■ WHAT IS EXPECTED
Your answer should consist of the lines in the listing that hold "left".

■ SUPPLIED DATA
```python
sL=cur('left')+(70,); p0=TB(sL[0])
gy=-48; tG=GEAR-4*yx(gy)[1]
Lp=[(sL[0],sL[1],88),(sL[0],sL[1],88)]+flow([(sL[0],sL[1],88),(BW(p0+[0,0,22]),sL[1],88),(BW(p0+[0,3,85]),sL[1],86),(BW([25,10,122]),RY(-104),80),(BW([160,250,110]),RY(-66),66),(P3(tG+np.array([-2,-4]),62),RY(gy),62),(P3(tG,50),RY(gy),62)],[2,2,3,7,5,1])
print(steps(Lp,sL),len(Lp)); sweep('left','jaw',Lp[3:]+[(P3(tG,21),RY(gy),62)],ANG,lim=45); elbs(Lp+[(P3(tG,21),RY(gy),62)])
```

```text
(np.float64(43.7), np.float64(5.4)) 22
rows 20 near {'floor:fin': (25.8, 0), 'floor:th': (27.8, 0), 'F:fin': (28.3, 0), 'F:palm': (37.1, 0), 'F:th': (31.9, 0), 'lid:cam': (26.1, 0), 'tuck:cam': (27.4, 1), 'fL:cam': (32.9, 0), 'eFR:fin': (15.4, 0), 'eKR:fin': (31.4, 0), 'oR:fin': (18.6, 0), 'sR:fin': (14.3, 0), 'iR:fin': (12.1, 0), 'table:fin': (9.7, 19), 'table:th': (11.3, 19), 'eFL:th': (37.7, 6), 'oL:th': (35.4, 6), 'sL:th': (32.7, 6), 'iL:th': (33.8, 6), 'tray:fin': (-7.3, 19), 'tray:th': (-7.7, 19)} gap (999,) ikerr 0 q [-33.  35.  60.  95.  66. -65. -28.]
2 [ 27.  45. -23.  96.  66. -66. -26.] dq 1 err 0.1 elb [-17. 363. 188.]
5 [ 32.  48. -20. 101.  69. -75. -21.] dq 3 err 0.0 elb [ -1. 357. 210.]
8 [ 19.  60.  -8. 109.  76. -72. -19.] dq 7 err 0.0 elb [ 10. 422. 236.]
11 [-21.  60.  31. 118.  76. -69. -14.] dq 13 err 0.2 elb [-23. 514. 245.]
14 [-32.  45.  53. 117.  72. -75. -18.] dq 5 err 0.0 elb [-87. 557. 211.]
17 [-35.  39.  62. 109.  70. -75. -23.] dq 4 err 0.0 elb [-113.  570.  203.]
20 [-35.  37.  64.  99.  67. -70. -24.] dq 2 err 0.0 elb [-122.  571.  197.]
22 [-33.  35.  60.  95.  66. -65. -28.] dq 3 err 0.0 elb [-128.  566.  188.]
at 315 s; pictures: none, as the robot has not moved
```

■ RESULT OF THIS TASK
sL=cur('left')+(70,); p0=TB(sL[0])
print(steps(Lp,sL),len(Lp)); sweep('left','jaw',Lp[3:]+[(P3(tG,21),RY(gy),62)],ANG,lim=45); elbs(Lp+[(P3(tG,21),RY(gy),62)])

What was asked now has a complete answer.